Am-I-Engaging-in-Self-Harm-Behavior-770x470

Am I Engaging in Self-Harm Behavior?

Reading Time: 3 Minutes

Self-harm, also known as intentional self-injury behavior, is the purposeful action of inflicting physical harm on your body and is a red flag sign for emotional distress. According to psychiatrists, self-harm is appropriately recognized as nonsuicidal self-injury disorder (NSSID) as these self-harm behaviors are done without any intention of suicide. In other words, the individual is not attempting suicide or engaging in suicidal thoughts. Teenagers and adolescents are at the highest risk for self-harm behavior, with approximately 15% of teenagers and 17-35% of college students have engaged in self-harm behaviors. Females and males have comparable rates of self-harm behavior.
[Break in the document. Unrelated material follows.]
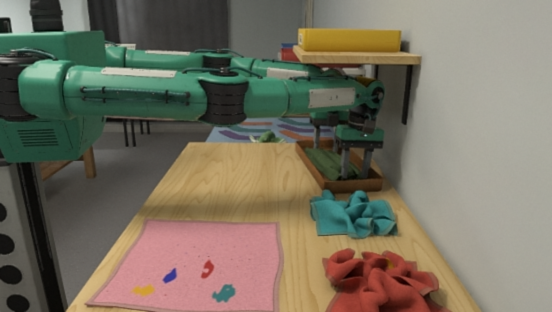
Cutting, extreme hair pulling or skin picking, ingesting caustic chemicals, preventing wound healing, burning, extreme scratching, as well punching or hitting walls to induce pain are examples of self-injurious behaviors. These behaviors are highly troublesome for clinicians and parents. It can be tremendously challenging to decipher whether the individual is trying to take their own life or inflict pain on themselves.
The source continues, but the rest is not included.